On the one hand, they saw in these words of the Prophet Isaiah a clear foretelling of all the Messiah would endure for the salvation of his people:

He was pierced for our sins,
            crushed for our iniquity.
He bore the punishment that makes us whole,
            by his wounds we were healed.
We had all gone astray like sheep,
            all following our own way;
but the Lord laid upon him
            the guilt of us all (Isaiah 53:5-6).

On the other hand, as they read these words, they remembered what Jesus said at the Last Supper: “…this is my blood of the covenant, which is poured out for many for the forgiveness of sins” (Matthew 26:28). The good news of the forgiveness of sins and of victory in Christ Jesus, is, as Saint Paul says, “the gospel I preached to you, which you indeed received and in which you also stand” (I Corinthians 15:1).

Ruins of Corinth
The Church at Corinth was something of a raucous bunch, made up of some Christians who fully embraced the Gospel and its demands, yes, but that also contained no small number of Christians who refused to fully give themselves to Christ, as even a cursory reading of Saint Paul’s letters to the Corinthians shows. What is it, then, that kept them together, that kept them from fracturing and each going further along his own way? It was the Gospel that they received, the forgiveness of sins in Christ, and in which they stood; as often as they strayed away from it, they returned to stand upon that which is of most importance. “The emphasis falls on the last word: holding on to the original proclamation is the only thing that keeps them together and stable. It brings salvation and eternal life” and for this reason, Saint Paul says, “through it you are also being saved, if you hold fast to the word I preached to you, unless you believed in vain” (I Corinthians 15:2).[2]

Some of our Protestant brothers and sisters are found of the question, “Are you saved?” When asked this question, many Catholics are uncertain how they should answer it.
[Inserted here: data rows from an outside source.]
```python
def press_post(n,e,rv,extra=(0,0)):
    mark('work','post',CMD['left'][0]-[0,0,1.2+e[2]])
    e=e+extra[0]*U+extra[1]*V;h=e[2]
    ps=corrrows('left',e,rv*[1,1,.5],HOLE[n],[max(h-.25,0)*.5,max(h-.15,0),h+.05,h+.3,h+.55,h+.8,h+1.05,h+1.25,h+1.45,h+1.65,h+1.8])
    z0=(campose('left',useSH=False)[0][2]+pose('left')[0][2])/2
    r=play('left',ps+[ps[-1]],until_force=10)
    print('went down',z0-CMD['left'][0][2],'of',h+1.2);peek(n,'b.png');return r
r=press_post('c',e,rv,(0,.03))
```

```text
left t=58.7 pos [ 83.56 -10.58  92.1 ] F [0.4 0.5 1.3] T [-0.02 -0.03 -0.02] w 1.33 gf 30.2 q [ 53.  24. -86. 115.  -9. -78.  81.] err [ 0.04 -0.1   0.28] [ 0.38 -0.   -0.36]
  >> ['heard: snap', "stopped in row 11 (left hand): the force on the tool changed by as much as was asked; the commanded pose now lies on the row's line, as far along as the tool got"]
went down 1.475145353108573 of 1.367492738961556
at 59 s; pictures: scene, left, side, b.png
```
When asked this question, you should respond with the words of Saint Paul; you should say something like this: “I was saved, I am being saved, and I hope to be saved.” We were saved in the waters of Baptism, yes, having been redeemed by the Precious Blood of Christ. But we are also being saved now because it is possible, through our free choices against Christ and for mortal sins, that we might lose our salvation. This is why Saint Paul tells us elsewhere to “work out your salvation in fear and trembling” so that we might one day be finally saved (Philippians 2:12).
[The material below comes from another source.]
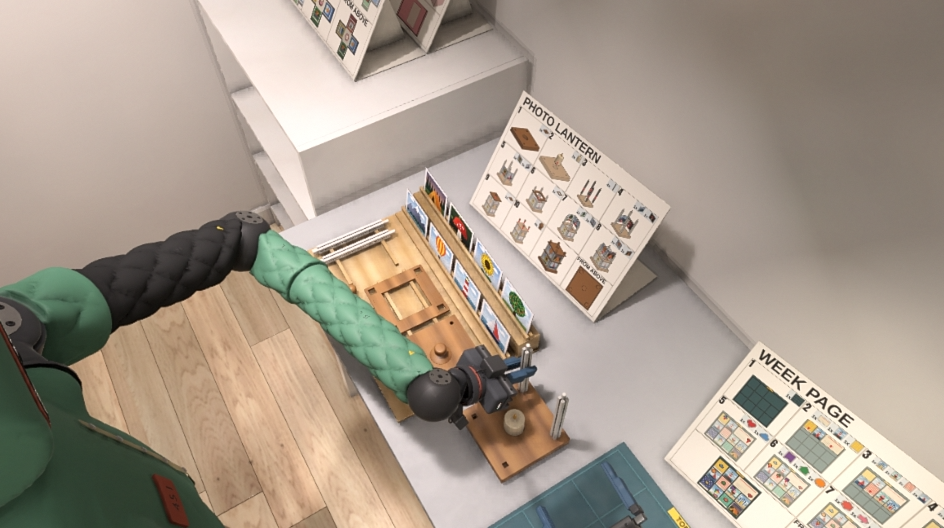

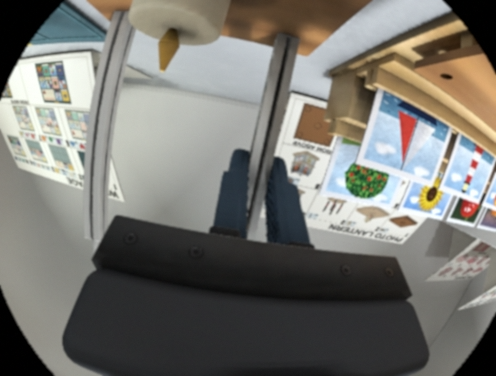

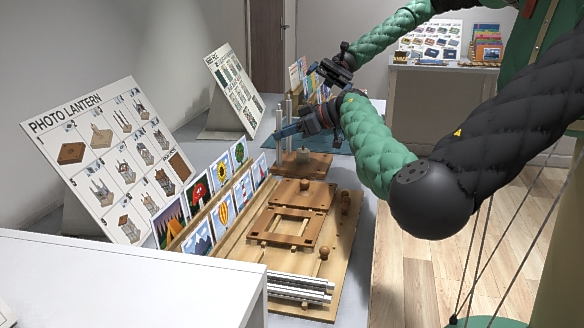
Despite what some claim, Saint Paul teaches us quite clearly that salvation is guaranteed to none of us; he says, “Whoever thinks he is standing secure should take care not to fall” (I Corinthians 10:12). How often do we fall? What do we do to keep from falling? This is why we have come today to the altar of God. Just a few moments ago, we acknowledged our sinfulness to the Lord, some of us more sincerely than others. In just a few moments more, we will sing in the sight of the angels, “Holy, holy, holy, is the Lord of hosts! All the earth is filled with his glory” (cf. Psalm 138:1; Isaiah 6:3)! We come before the Lord to say to him, “Here I am; send me” and to entrust to him whatever boat of ours it is that he wants to make use of (Isaiah 6:8; cf. Luke 5:3). We have come to receive the Gospel, to be saved by it, and to share it with others so they, too, may be saved. Salvation, then, is the of the first importance, even though we so often think of it last.
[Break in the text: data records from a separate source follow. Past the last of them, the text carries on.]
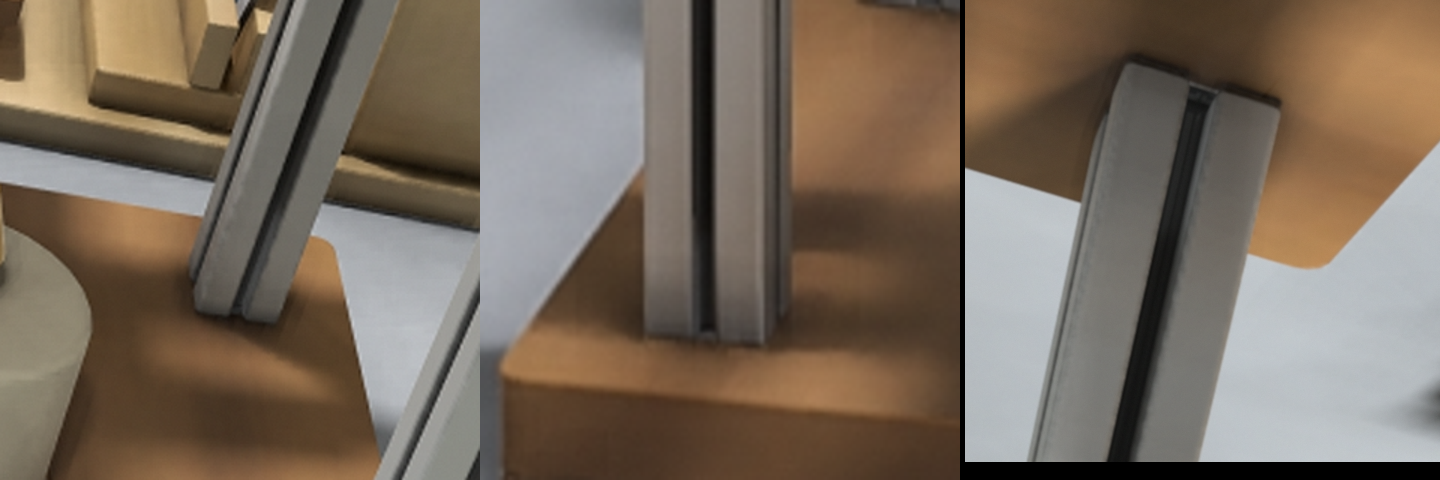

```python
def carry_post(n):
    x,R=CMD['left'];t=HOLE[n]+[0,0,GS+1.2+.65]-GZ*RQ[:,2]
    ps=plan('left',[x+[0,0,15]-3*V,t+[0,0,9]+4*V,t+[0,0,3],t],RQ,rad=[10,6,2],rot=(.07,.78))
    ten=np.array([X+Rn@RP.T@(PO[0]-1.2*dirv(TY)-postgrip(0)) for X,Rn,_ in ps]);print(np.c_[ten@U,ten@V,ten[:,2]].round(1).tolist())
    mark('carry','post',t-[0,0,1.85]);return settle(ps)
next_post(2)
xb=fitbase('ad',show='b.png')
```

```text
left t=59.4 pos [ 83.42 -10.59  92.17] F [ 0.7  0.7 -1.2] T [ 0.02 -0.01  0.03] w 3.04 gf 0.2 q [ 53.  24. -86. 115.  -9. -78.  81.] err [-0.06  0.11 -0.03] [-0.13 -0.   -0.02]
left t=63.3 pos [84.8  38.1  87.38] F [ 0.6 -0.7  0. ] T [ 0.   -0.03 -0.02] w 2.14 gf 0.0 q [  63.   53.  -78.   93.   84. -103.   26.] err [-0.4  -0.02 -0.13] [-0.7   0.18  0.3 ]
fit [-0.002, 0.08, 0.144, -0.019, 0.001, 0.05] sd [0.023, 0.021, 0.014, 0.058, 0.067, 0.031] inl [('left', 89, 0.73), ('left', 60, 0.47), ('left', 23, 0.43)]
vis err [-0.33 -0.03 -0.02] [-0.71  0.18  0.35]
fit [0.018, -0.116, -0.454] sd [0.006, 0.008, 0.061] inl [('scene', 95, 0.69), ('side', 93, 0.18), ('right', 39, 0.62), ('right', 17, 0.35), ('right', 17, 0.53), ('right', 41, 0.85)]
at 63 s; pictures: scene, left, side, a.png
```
Saint Augustine reminds us that, as he went about his missionary efforts, “Paul did not labor in order to receive grace, but he received grace so that he might labor.”[3] In other words, we are not bound to tell others about Jesus and to help them encounter him because of some benefit to ourselves; it is not about us, but about Jesus. Whatever we do or say, it is always about Jesus and his salvation. May the angels, then, remind us of this continually, so that as we are being saved and perfected by the Gospel, we might sing with them both now and eternally, “Holy, holy, holy is the Lord of hosts!” Amen.

[1] George T. Montague, Catholic Commentary on Scripture: First Corinthians (Grand Rapids, Michigan: Baker Academic, 2011), 263-264.
[2] Ibid., 262.
[3] Saint Augustine of Hippo, Proceedings of Pelagius, 14.36.